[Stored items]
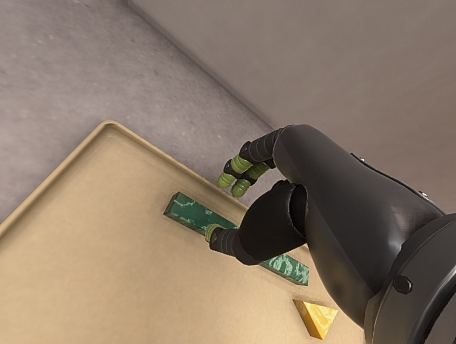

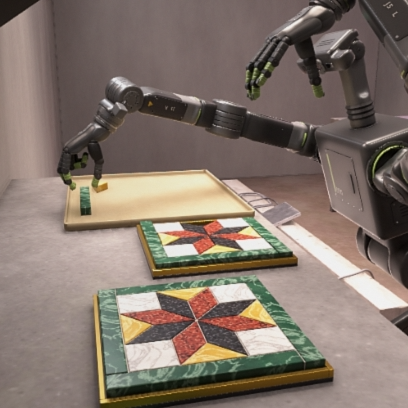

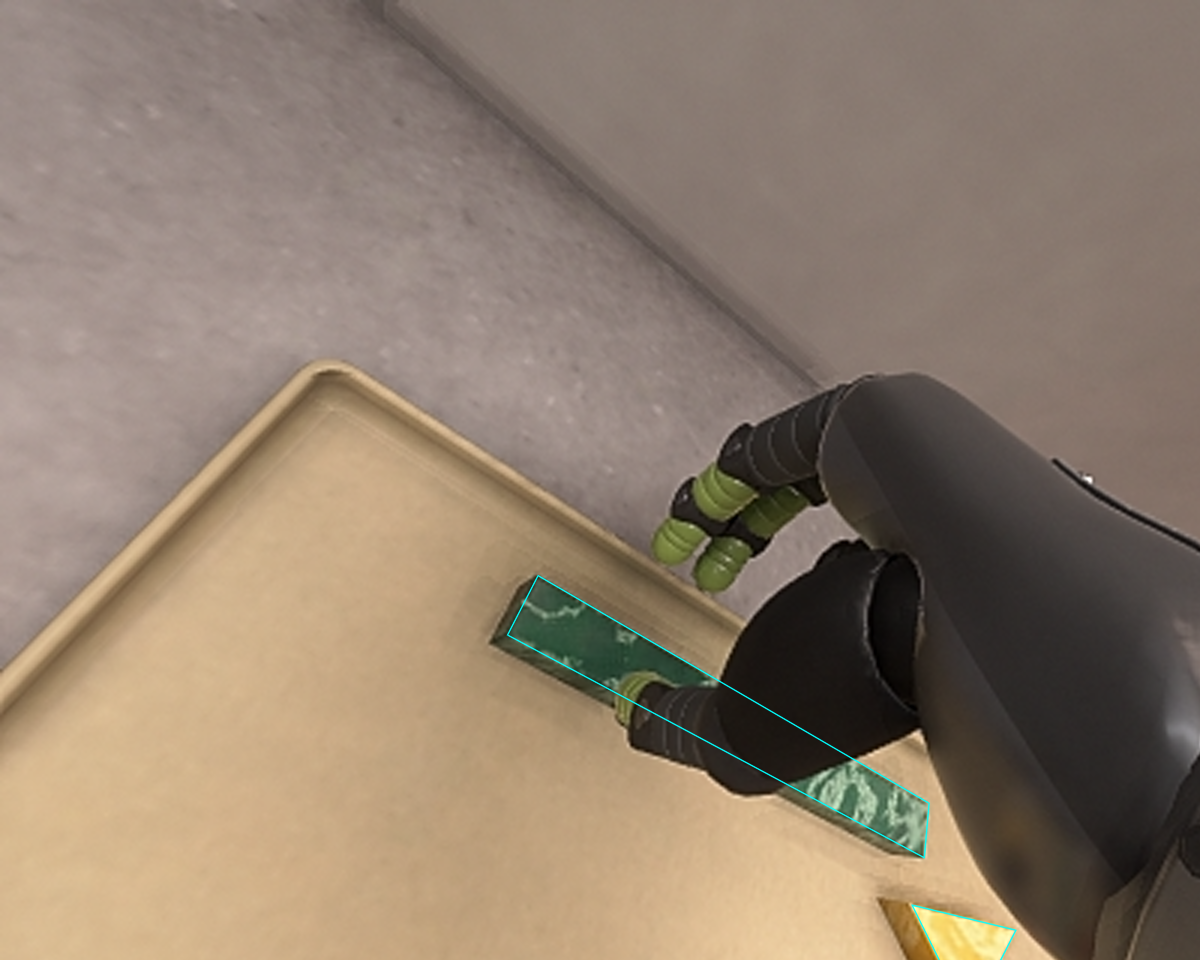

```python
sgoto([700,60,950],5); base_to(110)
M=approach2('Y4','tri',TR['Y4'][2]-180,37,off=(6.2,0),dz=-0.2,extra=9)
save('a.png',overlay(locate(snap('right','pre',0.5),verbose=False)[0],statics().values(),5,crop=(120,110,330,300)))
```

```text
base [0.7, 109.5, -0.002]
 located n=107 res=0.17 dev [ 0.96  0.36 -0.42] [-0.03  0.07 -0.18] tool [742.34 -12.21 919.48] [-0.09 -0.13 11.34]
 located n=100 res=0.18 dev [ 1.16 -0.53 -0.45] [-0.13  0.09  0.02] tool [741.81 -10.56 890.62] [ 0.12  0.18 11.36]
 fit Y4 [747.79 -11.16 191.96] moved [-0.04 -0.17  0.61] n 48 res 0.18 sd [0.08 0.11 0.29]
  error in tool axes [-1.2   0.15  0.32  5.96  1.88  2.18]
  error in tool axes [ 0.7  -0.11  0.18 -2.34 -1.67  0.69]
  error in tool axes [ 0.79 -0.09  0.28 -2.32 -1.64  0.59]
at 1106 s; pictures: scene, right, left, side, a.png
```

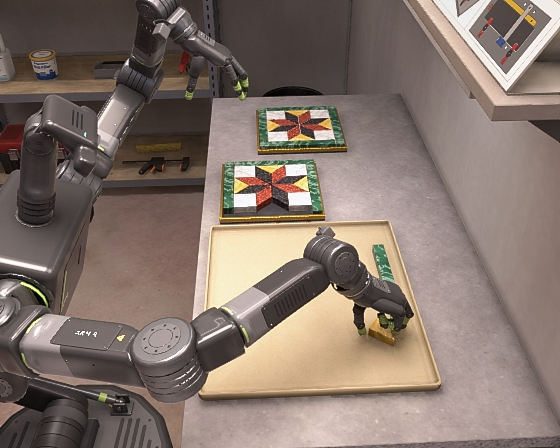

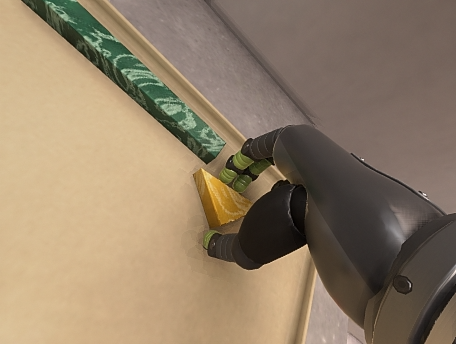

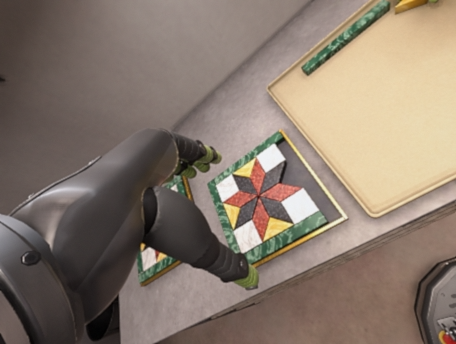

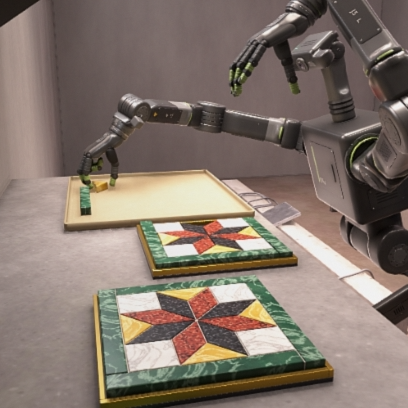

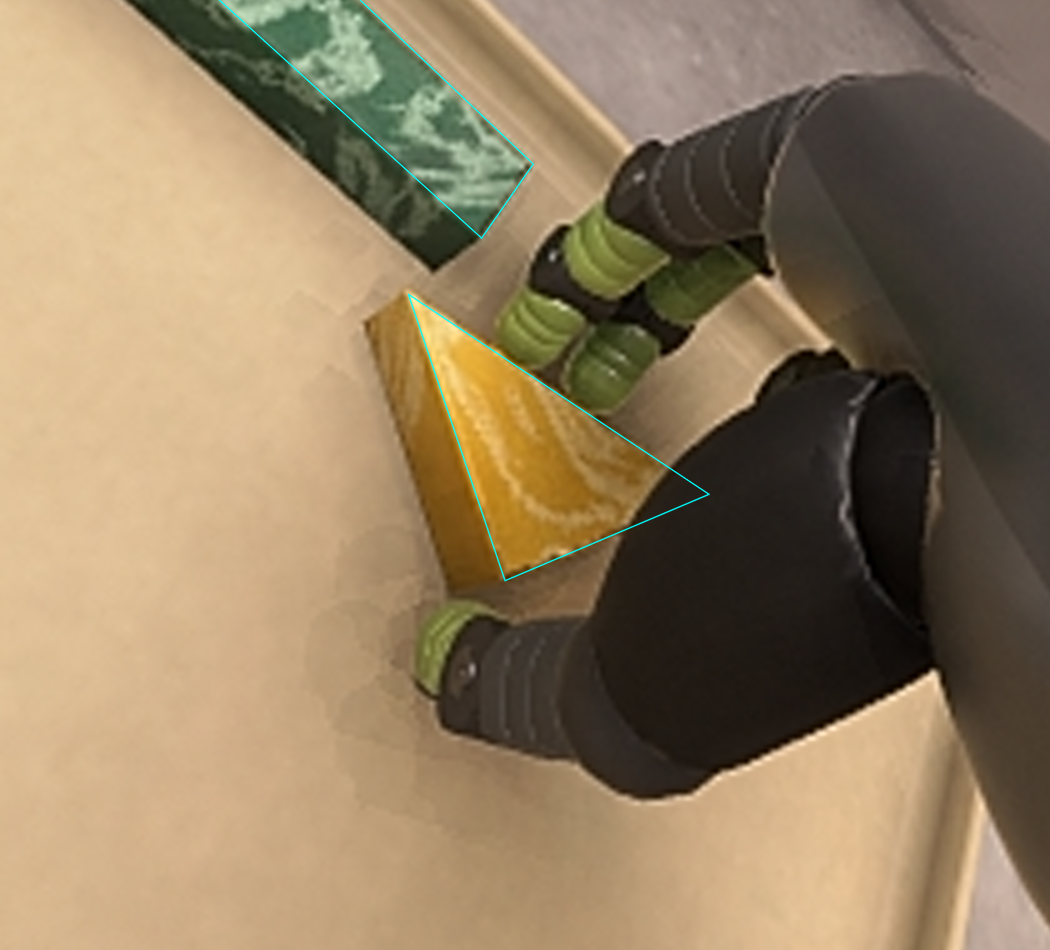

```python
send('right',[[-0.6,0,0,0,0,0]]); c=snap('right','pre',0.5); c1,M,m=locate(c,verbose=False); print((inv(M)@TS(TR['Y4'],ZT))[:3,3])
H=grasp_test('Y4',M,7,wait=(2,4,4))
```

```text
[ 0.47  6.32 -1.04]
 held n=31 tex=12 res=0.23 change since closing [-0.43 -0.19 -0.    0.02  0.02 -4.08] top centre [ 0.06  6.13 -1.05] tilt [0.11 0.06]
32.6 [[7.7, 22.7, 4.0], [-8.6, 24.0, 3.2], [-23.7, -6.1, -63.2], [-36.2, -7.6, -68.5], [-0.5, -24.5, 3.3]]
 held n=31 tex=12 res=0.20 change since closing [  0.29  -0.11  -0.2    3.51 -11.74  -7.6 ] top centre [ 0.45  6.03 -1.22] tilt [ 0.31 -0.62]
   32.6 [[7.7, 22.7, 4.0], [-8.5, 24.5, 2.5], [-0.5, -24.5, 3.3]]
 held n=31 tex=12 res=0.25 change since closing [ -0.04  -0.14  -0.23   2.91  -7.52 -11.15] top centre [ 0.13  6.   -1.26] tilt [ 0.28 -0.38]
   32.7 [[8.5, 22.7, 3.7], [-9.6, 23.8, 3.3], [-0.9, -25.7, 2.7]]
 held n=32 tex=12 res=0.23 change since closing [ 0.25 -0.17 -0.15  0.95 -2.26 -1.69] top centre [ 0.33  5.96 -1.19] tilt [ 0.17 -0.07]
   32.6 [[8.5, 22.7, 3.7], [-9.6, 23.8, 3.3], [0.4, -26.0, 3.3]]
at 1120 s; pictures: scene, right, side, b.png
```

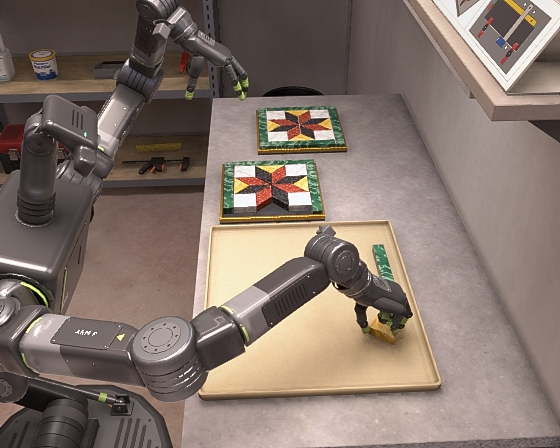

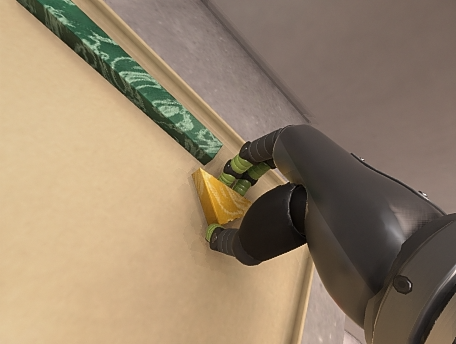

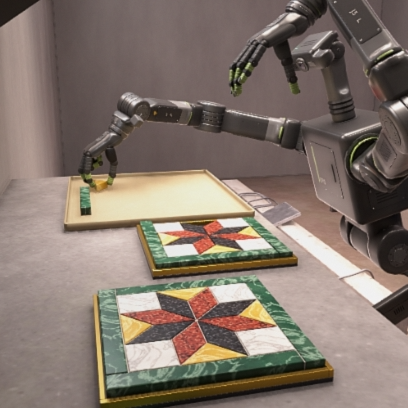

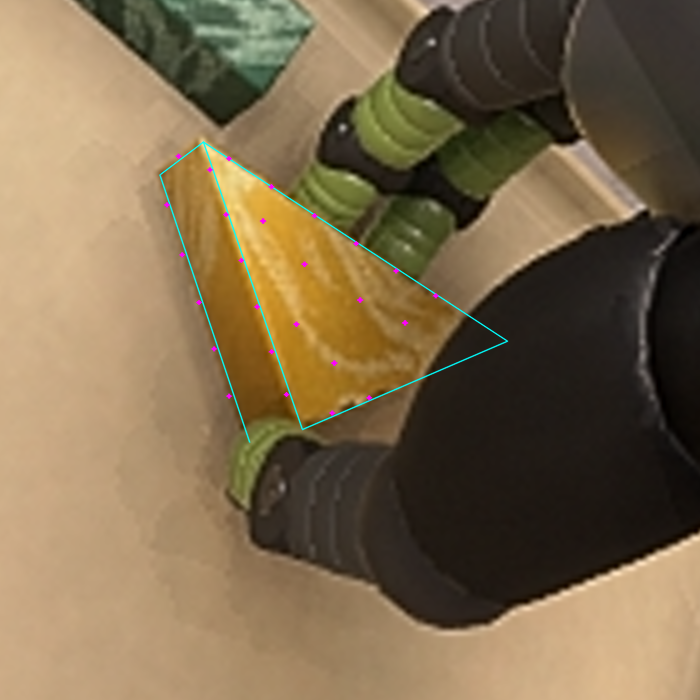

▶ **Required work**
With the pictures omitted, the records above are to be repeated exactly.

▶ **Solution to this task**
```python
sgoto([700,60,950],5); base_to(110)
M=approach2('Y4','tri',TR['Y4'][2]-180,37,off=(6.2,0),dz=-0.2,extra=9)
save('a.png',overlay(locate(snap('right','pre',0.5),verbose=False)[0],statics().values(),5,crop=(120,110,330,300)))
```

```text
base [0.7, 109.5, -0.002]
 located n=107 res=0.17 dev [ 0.96  0.36 -0.42] [-0.03  0.07 -0.18] tool [742.34 -12.21 919.48] [-0.09 -0.13 11.34]
 located n=100 res=0.18 dev [ 1.16 -0.53 -0.45] [-0.13  0.09  0.02] tool [741.81 -10.56 890.62] [ 0.12  0.18 11.36]
 fit Y4 [747.79 -11.16 191.96] moved [-0.04 -0.17  0.61] n 48 res 0.18 sd [0.08 0.11 0.29]
  error in tool axes [-1.2   0.15  0.32  5.96  1.88  2.18]
  error in tool axes [ 0.7  -0.11  0.18 -2.34 -1.67  0.69]
  error in tool axes [ 0.79 -0.09  0.28 -2.32 -1.64  0.59]
at 1106 s; pictures: scene, right, left, side, a.png
```






```python
send('right',[[-0.6,0,0,0,0,0]]); c=snap('right','pre',0.5); c1,M,m=locate(c,verbose=False); print((inv(M)@TS(TR['Y4'],ZT))[:3,3])
H=grasp_test('Y4',M,7,wait=(2,4,4))
```

```text
[ 0.47  6.32 -1.04]
 held n=31 tex=12 res=0.23 change since closing [-0.43 -0.19 -0.    0.02  0.02 -4.08] top centre [ 0.06  6.13 -1.05] tilt [0.11 0.06]
32.6 [[7.7, 22.7, 4.0], [-8.6, 24.0, 3.2], [-23.7, -6.1, -63.2], [-36.2, -7.6, -68.5], [-0.5, -24.5, 3.3]]
 held n=31 tex=12 res=0.20 change since closing [  0.29  -0.11  -0.2    3.51 -11.74  -7.6 ] top centre [ 0.45  6.03 -1.22] tilt [ 0.31 -0.62]
   32.6 [[7.7, 22.7, 4.0], [-8.5, 24.5, 2.5], [-0.5, -24.5, 3.3]]
 held n=31 tex=12 res=0.25 change since closing [ -0.04  -0.14  -0.23   2.91  -7.52 -11.15] top centre [ 0.13  6.   -1.26] tilt [ 0.28 -0.38]
   32.7 [[8.5, 22.7, 3.7], [-9.6, 23.8, 3.3], [-0.9, -25.7, 2.7]]
 held n=32 tex=12 res=0.23 change since closing [ 0.25 -0.17 -0.15  0.95 -2.26 -1.69] top centre [ 0.33  5.96 -1.19] tilt [ 0.17 -0.07]
   32.6 [[8.5, 22.7, 3.7], [-9.6, 23.8, 3.3], [0.4, -26.0, 3.3]]
at 1120 s; pictures: scene, right, side, b.png
```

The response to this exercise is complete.